Das einsame Buckelwal-Baby wurde am 17. August das erste Mal vor der australischen Küste gesichtet. Seitdem überlegen Experten, ob sie das Tier retten können. Die Zeit drängt, denn dem Wal geht es von Tag zu Tag schlechter. Tierärzte nahmen dem Meeressäuger bereits etwas Blut ab. Sie mussten beurteilen, ob der Wal schon so massiv geschwächt ist, dass besser wäre, ihn einzuschläfern. Die Veterinäre gaben jetzt Entwarnung - doch trotzdem sieht es nicht gut aus für "Colin", wie die Australier den Wal getauft haben. Wenn er noch lange in der Bucht bleibt, das ist klar, wird er verhungern.
Sogar das australische Militär hat seine Hilfe angeboten: Man könnte Colin mit einem improvisierten aufblasbaren Boot aus der Bucht herausziehen und in Richtung Ozean bringen.
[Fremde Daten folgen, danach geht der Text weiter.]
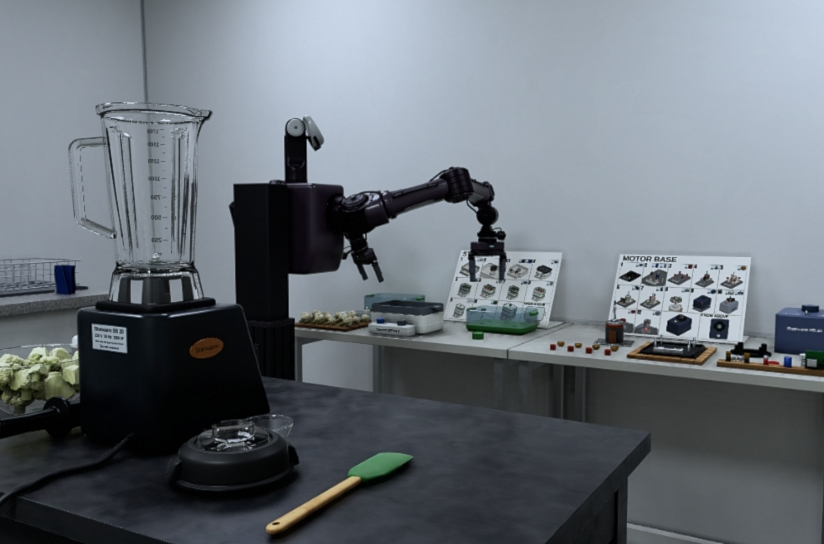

Dort, so die Hoffnung, kann der Kleine auf Walschulen treffen - und vielleicht auf ein Weibchen, das ihn adoptiert. Buckelwale werden rund elf Monate gesäugt, Colin bräuchte also noch mindestens ein Dreivierteljahr Unterstützung. "Was auch immer die Ursache dafür war, dass seine Mutter ihn verlassen hat - sie könnte dazu führen, dass andere Walschulen ihn ebenfalls ablehnen" gab John Dengate vom " National Parks and Wildlife Service" gegenüber dem Sydney Morning Herald zu bedenken.
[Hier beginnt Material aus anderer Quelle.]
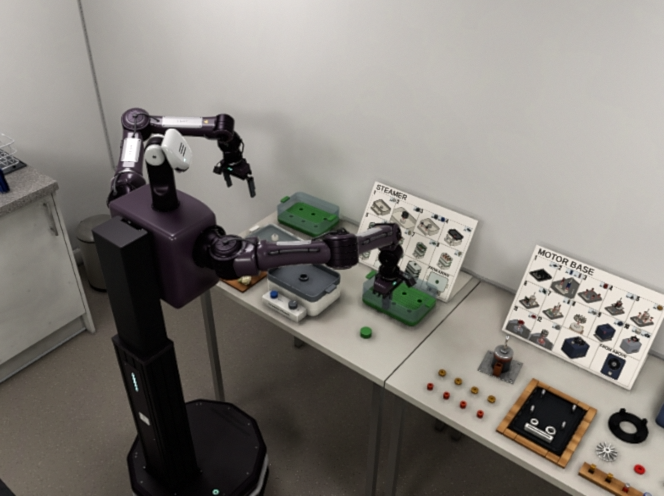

Keine Aufzucht mit Ersatzmilch
Der Wal könnte also, selbst wenn man ihn wieder in die offene See transportiert, bald verhungern. Ihn mit Ersatzmilch großzuziehen gilt als unmöglich. Bisher gelang es nur einmal in Sea World in San Diego, ein verlassenes Grauwalkalb aufzuziehen. Der Wal wurde 1998 wieder im Ozean freigelassen. Doch nach Angaben der australischen Zeitung liegen der Erfolgschancen für eine Aufzucht in Gefangenschaft nur bei zwei bis drei Prozent.
Denn der Wal müsste nicht nur monatelang gesäugt werden, später müsste man ihn auch noch in die Antarktis schaffen: von Sydney aus eine 2000 Kilometer lange Reise. Und "der Wal wüsste nicht, wie er Killerwalen ausweicht oder wie er überhaupt Krill findet", erklärt John Dengate. Wenn also kein Wunder geschieht und sich eine Walmutter findet, die den Kleinen säugt, sieht es düster aus für Colin.